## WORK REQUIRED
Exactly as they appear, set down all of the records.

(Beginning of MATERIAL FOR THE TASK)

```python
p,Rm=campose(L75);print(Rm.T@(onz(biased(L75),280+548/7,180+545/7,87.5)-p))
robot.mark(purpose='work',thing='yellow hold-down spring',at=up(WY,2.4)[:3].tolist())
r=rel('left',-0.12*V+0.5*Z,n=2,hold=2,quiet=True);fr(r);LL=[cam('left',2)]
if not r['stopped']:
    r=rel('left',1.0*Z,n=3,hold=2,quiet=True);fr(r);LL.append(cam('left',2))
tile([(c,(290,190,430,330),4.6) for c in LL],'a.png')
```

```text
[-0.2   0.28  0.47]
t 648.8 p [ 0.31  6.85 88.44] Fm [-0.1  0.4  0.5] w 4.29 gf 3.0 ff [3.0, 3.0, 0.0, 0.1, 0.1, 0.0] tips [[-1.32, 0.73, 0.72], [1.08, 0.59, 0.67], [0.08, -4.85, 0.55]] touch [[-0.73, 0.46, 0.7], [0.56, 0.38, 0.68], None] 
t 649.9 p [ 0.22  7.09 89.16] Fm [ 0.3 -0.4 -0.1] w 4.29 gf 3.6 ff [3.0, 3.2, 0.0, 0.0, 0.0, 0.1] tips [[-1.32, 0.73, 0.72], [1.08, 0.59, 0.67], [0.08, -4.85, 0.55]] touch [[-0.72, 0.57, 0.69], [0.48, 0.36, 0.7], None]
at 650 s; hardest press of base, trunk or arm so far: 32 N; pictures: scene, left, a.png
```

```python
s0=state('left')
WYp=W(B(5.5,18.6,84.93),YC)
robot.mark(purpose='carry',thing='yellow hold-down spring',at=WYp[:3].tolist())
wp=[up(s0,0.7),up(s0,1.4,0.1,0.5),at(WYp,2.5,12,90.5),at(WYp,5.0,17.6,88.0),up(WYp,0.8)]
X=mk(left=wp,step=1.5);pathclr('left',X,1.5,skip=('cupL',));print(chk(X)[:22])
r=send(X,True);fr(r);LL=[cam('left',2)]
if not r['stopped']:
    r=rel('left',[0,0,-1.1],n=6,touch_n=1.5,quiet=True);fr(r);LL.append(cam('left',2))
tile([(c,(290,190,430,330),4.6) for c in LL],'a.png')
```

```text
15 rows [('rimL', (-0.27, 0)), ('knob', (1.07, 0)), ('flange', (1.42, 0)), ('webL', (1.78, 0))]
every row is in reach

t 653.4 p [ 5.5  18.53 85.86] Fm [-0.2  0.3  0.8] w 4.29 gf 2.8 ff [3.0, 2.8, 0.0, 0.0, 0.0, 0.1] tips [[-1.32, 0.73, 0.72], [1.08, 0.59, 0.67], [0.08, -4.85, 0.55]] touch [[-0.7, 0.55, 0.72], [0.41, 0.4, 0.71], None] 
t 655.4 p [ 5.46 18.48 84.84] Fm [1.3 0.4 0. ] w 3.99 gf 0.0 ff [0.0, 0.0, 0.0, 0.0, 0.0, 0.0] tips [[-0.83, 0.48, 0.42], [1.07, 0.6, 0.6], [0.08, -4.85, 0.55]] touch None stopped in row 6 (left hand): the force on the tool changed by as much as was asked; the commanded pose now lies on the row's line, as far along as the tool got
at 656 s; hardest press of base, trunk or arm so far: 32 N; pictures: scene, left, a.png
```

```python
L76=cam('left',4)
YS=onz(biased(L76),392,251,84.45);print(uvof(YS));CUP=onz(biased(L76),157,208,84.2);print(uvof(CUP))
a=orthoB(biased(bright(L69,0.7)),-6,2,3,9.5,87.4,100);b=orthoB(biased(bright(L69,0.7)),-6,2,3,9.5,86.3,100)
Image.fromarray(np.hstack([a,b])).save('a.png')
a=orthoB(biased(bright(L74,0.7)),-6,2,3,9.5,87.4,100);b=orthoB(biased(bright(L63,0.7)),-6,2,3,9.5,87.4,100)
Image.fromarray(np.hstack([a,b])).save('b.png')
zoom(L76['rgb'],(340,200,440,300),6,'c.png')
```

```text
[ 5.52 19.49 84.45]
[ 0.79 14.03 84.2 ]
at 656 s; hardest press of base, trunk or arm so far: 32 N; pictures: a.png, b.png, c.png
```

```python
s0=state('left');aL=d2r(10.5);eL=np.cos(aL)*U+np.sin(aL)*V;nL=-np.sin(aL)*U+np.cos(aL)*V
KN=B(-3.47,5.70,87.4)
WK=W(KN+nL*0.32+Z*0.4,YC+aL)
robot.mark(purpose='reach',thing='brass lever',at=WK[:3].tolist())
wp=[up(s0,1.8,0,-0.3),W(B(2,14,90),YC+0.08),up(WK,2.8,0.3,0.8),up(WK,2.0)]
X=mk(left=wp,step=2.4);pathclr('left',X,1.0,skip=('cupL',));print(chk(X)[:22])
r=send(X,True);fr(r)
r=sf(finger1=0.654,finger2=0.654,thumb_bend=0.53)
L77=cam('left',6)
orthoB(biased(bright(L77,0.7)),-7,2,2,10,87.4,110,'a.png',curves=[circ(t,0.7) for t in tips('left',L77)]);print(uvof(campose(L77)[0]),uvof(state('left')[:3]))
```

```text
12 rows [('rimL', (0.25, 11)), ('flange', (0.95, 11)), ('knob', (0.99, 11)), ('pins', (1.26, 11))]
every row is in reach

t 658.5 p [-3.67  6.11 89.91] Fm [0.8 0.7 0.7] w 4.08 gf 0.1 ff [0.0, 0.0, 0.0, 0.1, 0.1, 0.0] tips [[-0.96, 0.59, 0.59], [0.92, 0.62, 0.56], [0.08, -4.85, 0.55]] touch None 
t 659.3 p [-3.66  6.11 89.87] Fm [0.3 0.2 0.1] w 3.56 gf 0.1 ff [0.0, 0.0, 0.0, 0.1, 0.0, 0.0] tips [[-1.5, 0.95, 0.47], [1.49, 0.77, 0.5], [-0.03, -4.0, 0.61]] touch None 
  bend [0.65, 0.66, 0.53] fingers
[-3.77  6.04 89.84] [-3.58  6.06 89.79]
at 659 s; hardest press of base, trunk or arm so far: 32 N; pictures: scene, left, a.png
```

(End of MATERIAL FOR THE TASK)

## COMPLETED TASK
```python
p,Rm=campose(L75);print(Rm.T@(onz(biased(L75),280+548/7,180+545/7,87.5)-p))
robot.mark(purpose='work',thing='yellow hold-down spring',at=up(WY,2.4)[:3].tolist())
r=rel('left',-0.12*V+0.5*Z,n=2,hold=2,quiet=True);fr(r);LL=[cam('left',2)]
if not r['stopped']:
    r=rel('left',1.0*Z,n=3,hold=2,quiet=True);fr(r);LL.append(cam('left',2))
tile([(c,(290,190,430,330),4.6) for c in LL],'a.png')
```

```text
[-0.2   0.28  0.47]
t 648.8 p [ 0.31  6.85 88.44] Fm [-0.1  0.4  0.5] w 4.29 gf 3.0 ff [3.0, 3.0, 0.0, 0.1, 0.1, 0.0] tips [[-1.32, 0.73, 0.72], [1.08, 0.59, 0.67], [0.08, -4.85, 0.55]] touch [[-0.73, 0.46, 0.7], [0.56, 0.38, 0.68], None] 
t 649.9 p [ 0.22  7.09 89.16] Fm [ 0.3 -0.4 -0.1] w 4.29 gf 3.6 ff [3.0, 3.2, 0.0, 0.0, 0.0, 0.1] tips [[-1.32, 0.73, 0.72], [1.08, 0.59, 0.67], [0.08, -4.85, 0.55]] touch [[-0.72, 0.57, 0.69], [0.48, 0.36, 0.7], None]
at 650 s; hardest press of base, trunk or arm so far: 32 N; pictures: scene, left, a.png
```

```python
s0=state('left')
WYp=W(B(5.5,18.6,84.93),YC)
robot.mark(purpose='carry',thing='yellow hold-down spring',at=WYp[:3].tolist())
wp=[up(s0,0.7),up(s0,1.4,0.1,0.5),at(WYp,2.5,12,90.5),at(WYp,5.0,17.6,88.0),up(WYp,0.8)]
X=mk(left=wp,step=1.5);pathclr('left',X,1.5,skip=('cupL',));print(chk(X)[:22])
r=send(X,True);fr(r);LL=[cam('left',2)]
if not r['stopped']:
    r=rel('left',[0,0,-1.1],n=6,touch_n=1.5,quiet=True);fr(r);LL.append(cam('left',2))
tile([(c,(290,190,430,330),4.6) for c in LL],'a.png')
```

```text
15 rows [('rimL', (-0.27, 0)), ('knob', (1.07, 0)), ('flange', (1.42, 0)), ('webL', (1.78, 0))]
every row is in reach

t 653.4 p [ 5.5  18.53 85.86] Fm [-0.2  0.3  0.8] w 4.29 gf 2.8 ff [3.0, 2.8, 0.0, 0.0, 0.0, 0.1] tips [[-1.32, 0.73, 0.72], [1.08, 0.59, 0.67], [0.08, -4.85, 0.55]] touch [[-0.7, 0.55, 0.72], [0.41, 0.4, 0.71], None] 
t 655.4 p [ 5.46 18.48 84.84] Fm [1.3 0.4 0. ] w 3.99 gf 0.0 ff [0.0, 0.0, 0.0, 0.0, 0.0, 0.0] tips [[-0.83, 0.48, 0.42], [1.07, 0.6, 0.6], [0.08, -4.85, 0.55]] touch None stopped in row 6 (left hand): the force on the tool changed by as much as was asked; the commanded pose now lies on the row's line, as far along as the tool got
at 656 s; hardest press of base, trunk or arm so far: 32 N; pictures: scene, left, a.png
```

```python
L76=cam('left',4)
YS=onz(biased(L76),392,251,84.45);print(uvof(YS));CUP=onz(biased(L76),157,208,84.2);print(uvof(CUP))
a=orthoB(biased(bright(L69,0.7)),-6,2,3,9.5,87.4,100);b=orthoB(biased(bright(L69,0.7)),-6,2,3,9.5,86.3,100)
Image.fromarray(np.hstack([a,b])).save('a.png')
a=orthoB(biased(bright(L74,0.7)),-6,2,3,9.5,87.4,100);b=orthoB(biased(bright(L63,0.7)),-6,2,3,9.5,87.4,100)
Image.fromarray(np.hstack([a,b])).save('b.png')
zoom(L76['rgb'],(340,200,440,300),6,'c.png')
```

```text
[ 5.52 19.49 84.45]
[ 0.79 14.03 84.2 ]
at 656 s; hardest press of base, trunk or arm so far: 32 N; pictures: a.png, b.png, c.png
```

```python
s0=state('left');aL=d2r(10.5);eL=np.cos(aL)*U+np.sin(aL)*V;nL=-np.sin(aL)*U+np.cos(aL)*V
KN=B(-3.47,5.70,87.4)
WK=W(KN+nL*0.32+Z*0.4,YC+aL)
robot.mark(purpose='reach',thing='brass lever',at=WK[:3].tolist())
wp=[up(s0,1.8,0,-0.3),W(B(2,14,90),YC+0.08),up(WK,2.8,0.3,0.8),up(WK,2.0)]
X=mk(left=wp,step=2.4);pathclr('left',X,1.0,skip=('cupL',));print(chk(X)[:22])
r=send(X,True);fr(r)
r=sf(finger1=0.654,finger2=0.654,thumb_bend=0.53)
L77=cam('left',6)
orthoB(biased(bright(L77,0.7)),-7,2,2,10,87.4,110,'a.png',curves=[circ(t,0.7) for t in tips('left',L77)]);print(uvof(campose(L77)[0]),uvof(state('left')[:3]))
```

```text
12 rows [('rimL', (0.25, 11)), ('flange', (0.95, 11)), ('knob', (0.99, 11)), ('pins', (1.26, 11))]
every row is in reach

t 658.5 p [-3.67  6.11 89.91] Fm [0.8 0.7 0.7] w 4.08 gf 0.1 ff [0.0, 0.0, 0.0, 0.1, 0.1, 0.0] tips [[-0.96, 0.59, 0.59], [0.92, 0.62, 0.56], [0.08, -4.85, 0.55]] touch None 
t 659.3 p [-3.66  6.11 89.87] Fm [0.3 0.2 0.1] w 3.56 gf 0.1 ff [0.0, 0.0, 0.0, 0.1, 0.0, 0.0] tips [[-1.5, 0.95, 0.47], [1.49, 0.77, 0.5], [-0.03, -4.0, 0.61]] touch None 
  bend [0.65, 0.66, 0.53] fingers
[-3.77  6.04 89.84] [-3.58  6.06 89.79]
at 659 s; hardest press of base, trunk or arm so far: 32 N; pictures: scene, left, a.png
```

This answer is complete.